Açık sözlü, siyasi bir duruşu olan asi bir futbolcuysanız söylediklerinizin dikkate değer bulunması ve bir takımda tutunabilmeniz için işinizi hep çok iyi yapmanız gerekir. Metin Kurt da bunun bilincinde… Futbolumuzun “saygıdeğer” kimi ağabeylerinin doping kullanma ve yayma konusundaki etkili çalışmaları ve şike olaylarından, milli maçlar ve kamplarda yaşananlara, o maçlarda niye hep yenildiğimiz ve bazen nasıl yenilmediğimizin analizi ve perde arkasına kadar birçok dikkat çekici konu var onun hikâyesinde.

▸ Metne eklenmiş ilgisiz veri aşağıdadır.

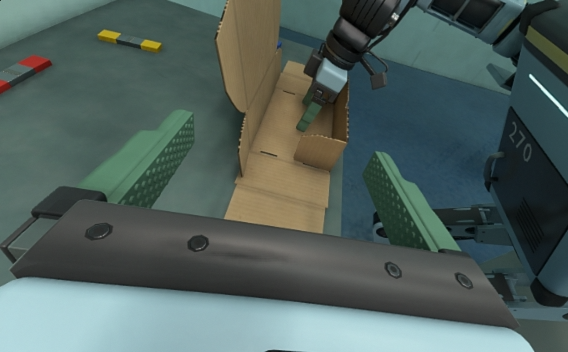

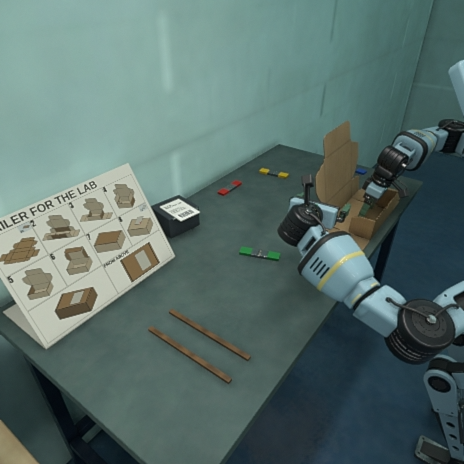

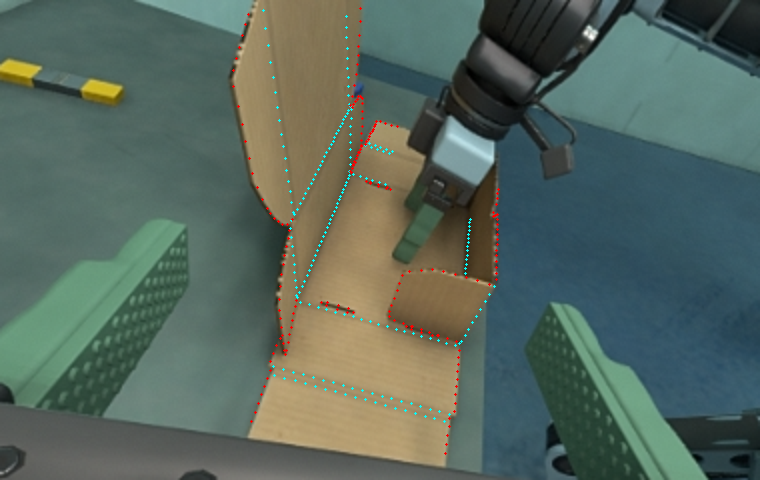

Elbette burada söylemleri nedeniyle birçok futbolcu arkadaşının dahi ona sırt çevirdiği zor dönemlerinde, kendisine her zaman destek olduğunu belirttiği, gerçek bir beyefendi olan Metin Oktay da ayrı bir parantezi hak ediyor. Yine, Galatasaray’da üç yıl üst üste şampiyonluk yaşadığı dönem ve sonrasında İngiliz hoca Brian Birch ile kurduğu ilişki de altı çizilecek bölümlerden…

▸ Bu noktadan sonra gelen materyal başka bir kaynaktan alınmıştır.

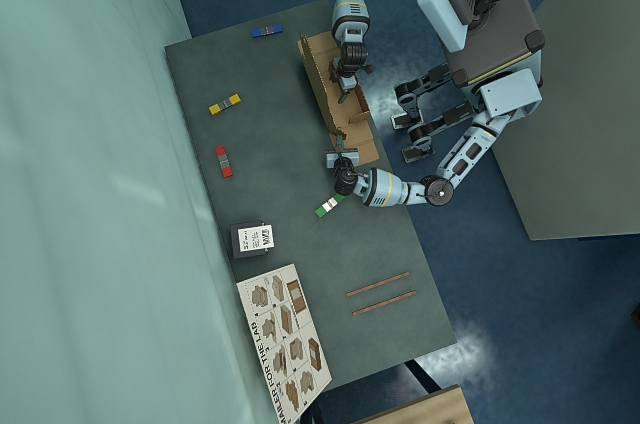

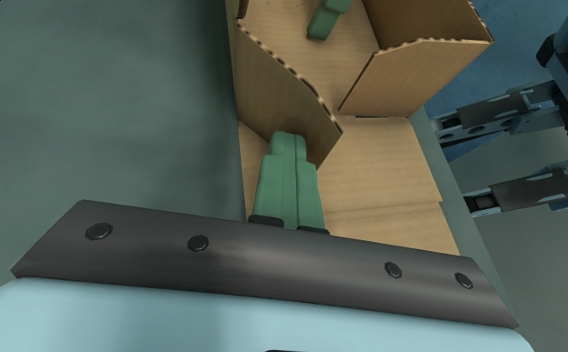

Rasyonel bir işleyişte hiçbir şeyi şansa bırakmamaya çalışırken, kahraman ve tanrı ihtiyacı giderilmeye çalışılır… Bugün stadyumlar modern sonrası bir tapınağa, çağdaş kölelerin savaş alanlarına dönüşürken, spor yıldızları da bu tapınağın putları haline gelmiştir.
Yazar Vecdi Çıracıoğlu, kahramanını ve diğer profesyonel futbolcuları neden gladyatörlere benzettiğini anlattığı bölümde yukarıdaki ifadeleri kullanıyor. Bugünün şartlarında futbolcuların kazandığı paralar, hayat standartları ve buna karşın özellikle de ülkemizde yetişen çoğunun bitmek bilmez kibirli ve görgüsüz halleri düşünüldüğünde futbolculara karşı bir empati geliştirmek çok zor olsa da, yazarın oluşturduğu bu argümanın hakkını vermek gerek. Ayrıca, bu kitapta bir edebiyatçının imzasının olmasının da önemli olduğunu belirtmeliyim...

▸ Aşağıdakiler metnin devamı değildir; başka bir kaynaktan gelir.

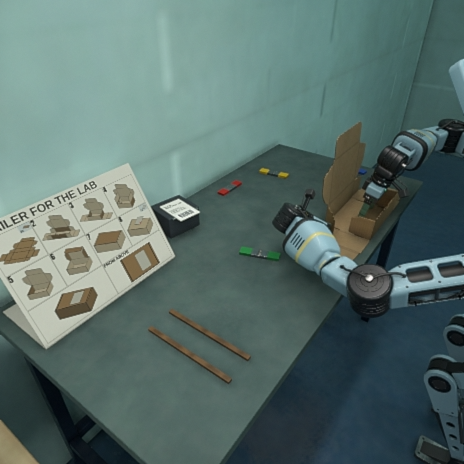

Genel olarak “Gladyatör”, Metin Kurt’un futbolculuk dönemini ile o döneme dair olaylar ve kişiler hakkındaki görüşlerini içerirken, sonrasında yaşadıkları daha kısa tutulmuş. Dolayısıyla daha fazla bilgi ve “resmî” olarak siyasete atılışıyla ilgili detayları öğrenmek okuyucuya kalıyor.
Siyasi görüşünü hiç gizlemeyen, doğrusuyla yanlışıyla dik ve tavizsiz çizgisinden hiç ödün vermeyen Metin Kurt’un bugün dahi birçok platformda adının anılmadığını söyleyebiliriz. Ancak bugün, başka bir futbolun mümkün olduğuna dair inançla amatör olarak bu oyunu sürdürenlere, kitaplara, şarkılara ilham olan ve o ne idiği belirsiz “adam gibi adamlık” ile değil de, mücadelesi ve insanlığı ile anılan birinin olması güzel.